The 10,000 square feet center is zero net energy. Using photovoltaic panels to convert light into electricity, uses solar heated water for sinks and showers, has three composting toilets that require less than ½ cup of water per flush, glazed windows that allow light in but not heat, a water recycling and irrigation system that uses close to zero water, reused furniture and was built almost entirely from reusable materials.
“With today’s environment and our current administration withdrawing from the Paris accords, it is now incumbent upon us more than ever… that we maintain a solid commitment to sustainability,” CSUN President Dianne Harrison said. “[The Sustainability center] is a testaments to CSUN’s institutional commitment to the issues of sustainability, resiliency and the tradition of partnership and collaboration on our campus.”
This center is a collaboration facility for Associated Students and the Institutes for Sustainability. This center places these two departments into one area, allowing them to communicate and collaborate as one.
“So often we’re working in our own areas that we don’t know what each other are doing,” Interim Director for the Institute for Sustainability, Erica Wohldmann, said. “This will put us in the same space to really have conversations about what is it that the students want.”
The center will be the central collections location for campus recyclables, home of AS recycling, Institute for Sustainability and a focal point for the campus by providing educational programs and services related to the environment and sustainability.

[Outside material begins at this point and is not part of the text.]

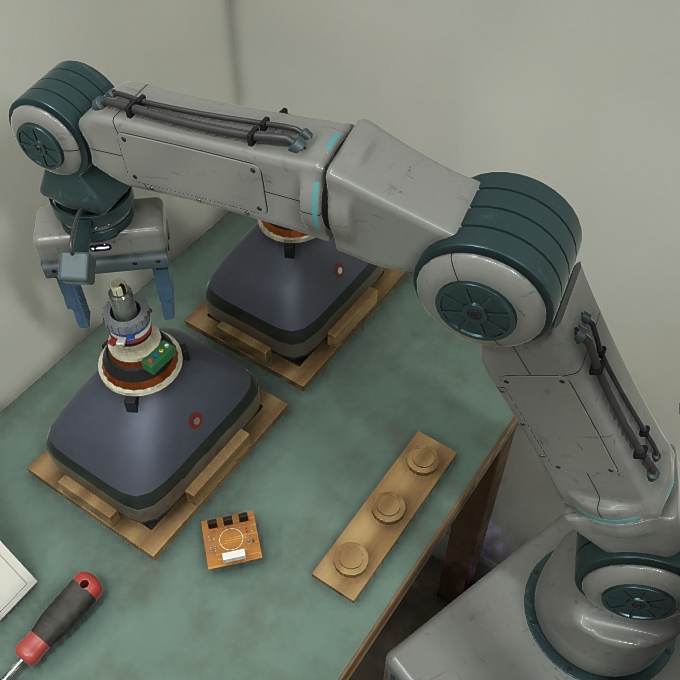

In this facility, they will work to strengthen and expand educational programs, collaborate with departments to complete campus climate action goals and find ways to support faculty and students research projects in relation to sustainability.
“This is a change movement,” Williams Watkins, Vice President of Student Affairs said. “A movement that has to do with how can we ensure that our use of resources today don’t deny resources to those that come after us.”
California Assembly member Dante Acosta was at the ribbon cutting ceremony to acknowledge CSUN’s opening of the Sustainability center and to honor CSUN’s sustainability efforts with a certificate on behalf of the state assembly.
This center will be a place for students to learn about the environment and sustainability, ask questions and apply the practices to their everyday lives.
“There’s no planet ‘B’,” Associated Students President Jonathan Goldenberg said. “We really need to make sure that we are taking a stance and trying to create systems that allow us to have a healthy and sustainable planet for this generation, and generations to come.”